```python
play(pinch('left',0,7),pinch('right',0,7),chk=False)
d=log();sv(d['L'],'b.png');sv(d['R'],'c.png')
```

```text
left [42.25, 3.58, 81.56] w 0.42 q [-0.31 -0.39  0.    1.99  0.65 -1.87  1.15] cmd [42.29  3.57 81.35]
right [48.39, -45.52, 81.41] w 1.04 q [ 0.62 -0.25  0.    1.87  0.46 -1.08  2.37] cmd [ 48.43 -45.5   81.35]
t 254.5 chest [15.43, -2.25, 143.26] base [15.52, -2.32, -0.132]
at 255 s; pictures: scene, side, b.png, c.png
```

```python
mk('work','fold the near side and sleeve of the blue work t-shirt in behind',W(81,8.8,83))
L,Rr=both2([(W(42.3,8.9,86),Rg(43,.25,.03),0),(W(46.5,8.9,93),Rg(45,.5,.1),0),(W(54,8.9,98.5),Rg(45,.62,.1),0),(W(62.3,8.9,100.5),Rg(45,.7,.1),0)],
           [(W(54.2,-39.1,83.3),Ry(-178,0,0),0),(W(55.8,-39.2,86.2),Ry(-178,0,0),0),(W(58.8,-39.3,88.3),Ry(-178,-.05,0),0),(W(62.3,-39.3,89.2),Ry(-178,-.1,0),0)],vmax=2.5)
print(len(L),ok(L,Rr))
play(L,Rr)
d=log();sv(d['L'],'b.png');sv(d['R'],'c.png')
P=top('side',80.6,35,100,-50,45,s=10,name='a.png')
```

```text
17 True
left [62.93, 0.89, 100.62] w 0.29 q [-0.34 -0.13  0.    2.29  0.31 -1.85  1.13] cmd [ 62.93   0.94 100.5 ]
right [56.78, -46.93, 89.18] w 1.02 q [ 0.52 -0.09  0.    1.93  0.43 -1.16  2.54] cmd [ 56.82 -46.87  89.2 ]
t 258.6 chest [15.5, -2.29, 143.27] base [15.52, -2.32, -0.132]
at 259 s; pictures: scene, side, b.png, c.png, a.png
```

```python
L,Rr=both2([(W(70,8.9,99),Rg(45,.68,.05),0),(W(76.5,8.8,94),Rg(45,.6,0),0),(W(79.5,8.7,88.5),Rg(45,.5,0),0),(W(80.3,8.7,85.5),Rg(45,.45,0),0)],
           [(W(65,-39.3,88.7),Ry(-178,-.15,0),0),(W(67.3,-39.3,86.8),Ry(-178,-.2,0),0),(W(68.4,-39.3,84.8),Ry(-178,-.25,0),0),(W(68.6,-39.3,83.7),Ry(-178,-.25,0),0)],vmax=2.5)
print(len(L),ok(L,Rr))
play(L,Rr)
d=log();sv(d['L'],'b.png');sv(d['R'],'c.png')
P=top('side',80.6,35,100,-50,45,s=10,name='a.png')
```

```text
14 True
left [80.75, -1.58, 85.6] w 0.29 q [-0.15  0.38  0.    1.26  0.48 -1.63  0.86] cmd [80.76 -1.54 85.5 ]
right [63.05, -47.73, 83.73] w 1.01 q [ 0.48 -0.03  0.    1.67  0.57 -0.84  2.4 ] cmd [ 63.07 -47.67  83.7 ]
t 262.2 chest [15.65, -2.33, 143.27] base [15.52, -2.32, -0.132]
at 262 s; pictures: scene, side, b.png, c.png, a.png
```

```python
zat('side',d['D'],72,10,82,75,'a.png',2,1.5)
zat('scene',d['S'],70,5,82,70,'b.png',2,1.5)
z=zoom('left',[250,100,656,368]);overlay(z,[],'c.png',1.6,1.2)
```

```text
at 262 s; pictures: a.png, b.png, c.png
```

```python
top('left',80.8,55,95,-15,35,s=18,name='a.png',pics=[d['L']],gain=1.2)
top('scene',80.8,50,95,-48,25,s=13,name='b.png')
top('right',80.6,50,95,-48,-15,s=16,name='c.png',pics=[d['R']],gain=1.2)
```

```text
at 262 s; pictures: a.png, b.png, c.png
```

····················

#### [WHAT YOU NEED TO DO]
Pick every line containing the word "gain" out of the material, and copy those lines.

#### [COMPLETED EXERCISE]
top('left',80.8,55,95,-15,35,s=18,name='a.png',pics=[d['L']],gain=1.2)
top('right',80.6,50,95,-48,-15,s=16,name='c.png',pics=[d['R']],gain=1.2)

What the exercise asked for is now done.